What impacts your debt service ratio? Things like other debt payments, heating costs, property taxes and of course… interest rates, will all impact your debt service ratio.
For example, two loans, one with a higher interest rate and one with a lower interest rate, will have different mortgage payments. So, while the amount of the loan stays the same, the lower interest rate will make the monthly payments more affordable.
Mortgage affordability calculators like this one can help you get a ballpark number for how much you can afford.
Affordability calculators are a good place to start, but the best thing to do is to visit a mortgage broker and get prequalified for a mortgage. Your broker will help you figure out exactly how much the banks are willing to lend you and they’ll help you get the best rate.
“The best way to decide how much house you can afford is to make a detailed budget.”
Personal Finance ‘Guidelines’
Personal finance guidelines are less strict. The most basic personal finance guideline is that housing expenses shouldn’t be more than 35% of your net income.
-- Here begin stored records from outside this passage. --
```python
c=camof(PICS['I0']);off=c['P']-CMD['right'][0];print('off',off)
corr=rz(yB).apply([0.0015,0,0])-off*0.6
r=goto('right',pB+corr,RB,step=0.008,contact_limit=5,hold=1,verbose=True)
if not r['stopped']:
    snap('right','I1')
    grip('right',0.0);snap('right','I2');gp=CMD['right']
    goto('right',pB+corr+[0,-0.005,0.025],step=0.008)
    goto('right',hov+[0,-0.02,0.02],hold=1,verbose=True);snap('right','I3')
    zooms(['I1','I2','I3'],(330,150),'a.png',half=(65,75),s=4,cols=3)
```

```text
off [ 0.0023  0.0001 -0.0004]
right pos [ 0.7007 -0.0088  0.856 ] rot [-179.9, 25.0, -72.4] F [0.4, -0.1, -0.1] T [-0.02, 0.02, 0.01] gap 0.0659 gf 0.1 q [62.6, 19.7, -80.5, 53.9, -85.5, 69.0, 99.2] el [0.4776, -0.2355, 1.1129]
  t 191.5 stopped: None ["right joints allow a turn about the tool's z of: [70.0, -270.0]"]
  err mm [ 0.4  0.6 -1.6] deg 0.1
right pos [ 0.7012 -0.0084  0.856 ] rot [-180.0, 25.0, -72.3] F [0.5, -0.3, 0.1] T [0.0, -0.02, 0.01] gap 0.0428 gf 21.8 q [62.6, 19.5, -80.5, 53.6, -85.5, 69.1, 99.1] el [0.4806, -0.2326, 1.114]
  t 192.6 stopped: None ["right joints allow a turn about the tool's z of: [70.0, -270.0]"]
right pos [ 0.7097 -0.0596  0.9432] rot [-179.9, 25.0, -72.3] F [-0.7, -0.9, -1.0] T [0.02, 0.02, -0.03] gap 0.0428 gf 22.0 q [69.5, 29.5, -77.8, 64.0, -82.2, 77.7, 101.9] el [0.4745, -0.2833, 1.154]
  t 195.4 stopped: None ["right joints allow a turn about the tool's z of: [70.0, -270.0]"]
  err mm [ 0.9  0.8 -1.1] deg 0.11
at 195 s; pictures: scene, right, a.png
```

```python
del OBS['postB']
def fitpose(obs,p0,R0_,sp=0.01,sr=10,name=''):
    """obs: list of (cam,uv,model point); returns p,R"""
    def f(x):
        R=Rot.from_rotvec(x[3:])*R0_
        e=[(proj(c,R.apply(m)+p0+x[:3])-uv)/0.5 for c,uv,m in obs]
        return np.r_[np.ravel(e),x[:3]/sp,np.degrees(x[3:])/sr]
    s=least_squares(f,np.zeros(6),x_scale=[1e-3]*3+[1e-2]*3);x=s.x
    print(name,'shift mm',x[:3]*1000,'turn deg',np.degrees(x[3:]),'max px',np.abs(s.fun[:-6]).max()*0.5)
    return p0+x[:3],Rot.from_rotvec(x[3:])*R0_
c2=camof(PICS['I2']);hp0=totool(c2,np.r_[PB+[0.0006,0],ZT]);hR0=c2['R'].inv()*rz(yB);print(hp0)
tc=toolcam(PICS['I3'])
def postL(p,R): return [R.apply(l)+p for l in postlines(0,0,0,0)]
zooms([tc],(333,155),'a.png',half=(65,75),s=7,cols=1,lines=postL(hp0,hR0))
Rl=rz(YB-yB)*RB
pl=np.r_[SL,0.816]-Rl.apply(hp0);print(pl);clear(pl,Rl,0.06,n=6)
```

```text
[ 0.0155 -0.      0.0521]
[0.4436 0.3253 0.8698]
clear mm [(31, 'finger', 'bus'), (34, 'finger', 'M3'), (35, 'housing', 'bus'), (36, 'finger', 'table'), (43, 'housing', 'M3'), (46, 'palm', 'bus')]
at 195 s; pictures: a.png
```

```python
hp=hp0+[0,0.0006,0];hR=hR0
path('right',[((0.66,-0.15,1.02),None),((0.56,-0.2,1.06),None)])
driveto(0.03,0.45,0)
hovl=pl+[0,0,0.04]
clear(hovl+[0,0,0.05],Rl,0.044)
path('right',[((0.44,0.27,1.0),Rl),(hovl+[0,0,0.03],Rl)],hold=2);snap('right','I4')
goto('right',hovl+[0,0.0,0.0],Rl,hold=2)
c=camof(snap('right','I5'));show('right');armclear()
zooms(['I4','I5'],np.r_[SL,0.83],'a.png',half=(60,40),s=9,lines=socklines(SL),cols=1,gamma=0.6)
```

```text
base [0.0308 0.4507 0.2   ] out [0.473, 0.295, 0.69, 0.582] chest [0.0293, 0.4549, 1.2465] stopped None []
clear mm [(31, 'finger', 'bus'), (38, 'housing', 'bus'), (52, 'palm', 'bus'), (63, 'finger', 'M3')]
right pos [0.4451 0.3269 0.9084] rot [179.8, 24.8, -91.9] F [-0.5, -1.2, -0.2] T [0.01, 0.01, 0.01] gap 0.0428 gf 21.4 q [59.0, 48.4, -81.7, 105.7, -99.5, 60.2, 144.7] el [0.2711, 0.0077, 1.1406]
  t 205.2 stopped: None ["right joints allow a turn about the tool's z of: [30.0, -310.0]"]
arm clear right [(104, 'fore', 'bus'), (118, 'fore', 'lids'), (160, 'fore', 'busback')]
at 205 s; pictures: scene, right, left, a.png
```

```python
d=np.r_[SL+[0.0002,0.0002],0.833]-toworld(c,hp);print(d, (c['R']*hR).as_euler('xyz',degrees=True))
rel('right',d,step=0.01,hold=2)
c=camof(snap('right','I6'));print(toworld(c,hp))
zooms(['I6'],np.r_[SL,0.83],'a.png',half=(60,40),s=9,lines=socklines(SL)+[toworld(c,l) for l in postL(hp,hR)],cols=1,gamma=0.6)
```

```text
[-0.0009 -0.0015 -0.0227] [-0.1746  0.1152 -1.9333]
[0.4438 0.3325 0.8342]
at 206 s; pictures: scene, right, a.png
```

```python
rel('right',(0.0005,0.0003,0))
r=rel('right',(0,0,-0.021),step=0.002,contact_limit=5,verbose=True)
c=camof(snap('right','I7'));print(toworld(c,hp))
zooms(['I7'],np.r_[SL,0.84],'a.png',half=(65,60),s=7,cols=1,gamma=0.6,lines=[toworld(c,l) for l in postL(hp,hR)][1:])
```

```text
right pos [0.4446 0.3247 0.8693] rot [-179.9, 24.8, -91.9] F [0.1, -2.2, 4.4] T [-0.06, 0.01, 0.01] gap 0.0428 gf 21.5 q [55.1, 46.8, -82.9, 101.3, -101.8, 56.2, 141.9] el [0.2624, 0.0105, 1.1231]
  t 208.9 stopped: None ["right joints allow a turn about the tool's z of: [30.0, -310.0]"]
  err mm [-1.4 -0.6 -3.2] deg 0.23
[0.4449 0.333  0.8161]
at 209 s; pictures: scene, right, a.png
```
This guideline is based on the simple 50/30/20 budget. Following these budget rules will ensure you can afford your home while still achieve your other financial goals. Basically, it helps you avoid becoming “house poor”. Along with spending 35% of your net income on housing it also assumes 15% of your net income goes to transportation, 20% of your income goes towards savings/debt and 30% of your net income goes to general life expenses.
The thing is, tradeoffs can be made. These tradeoffs may let you spend more than 35% of your net income on housing if you can save money in other categories.
Transportation and housing are very much linked, buying in one location may mean higher transportation costs but lower housing costs. Buying a house in another location may mean lower transportation cost but higher housing costs.
Typically, transportation expenses are around 15% of a person’s income. But living in a location that is conducive to other forms of transit can cut this cost dramatically, even to zero. Going above the housing guideline is reasonable when it allows you to significantly cut your transportation expenses.
How To Decide How Much House You Can Afford?
The best way to decide how much house you can afford is to make a detailed budget. I always recommend making a new budget for major life changes. This might be marriage, or children, or buying a house.
Making a new budget will help you decide how much house you can truly afford while still affording your regular lifestyle.
A new budget can also help you identify tradeoffs. You might find yourself going over the 35% guideline for a newer, energy efficient house, that has lower ongoing expenses. Or you might go over the 35% guideline in a city with lower annual property taxes.
Whatever you decide, the very first thing you need to do is get prequalified for a mortgage. Everyone’s budget its different, we all value different things, we all prioritize housing differently, but according to the bank we’re just a number and the first thing you’ll want to do is find out what number the bank says you can afford.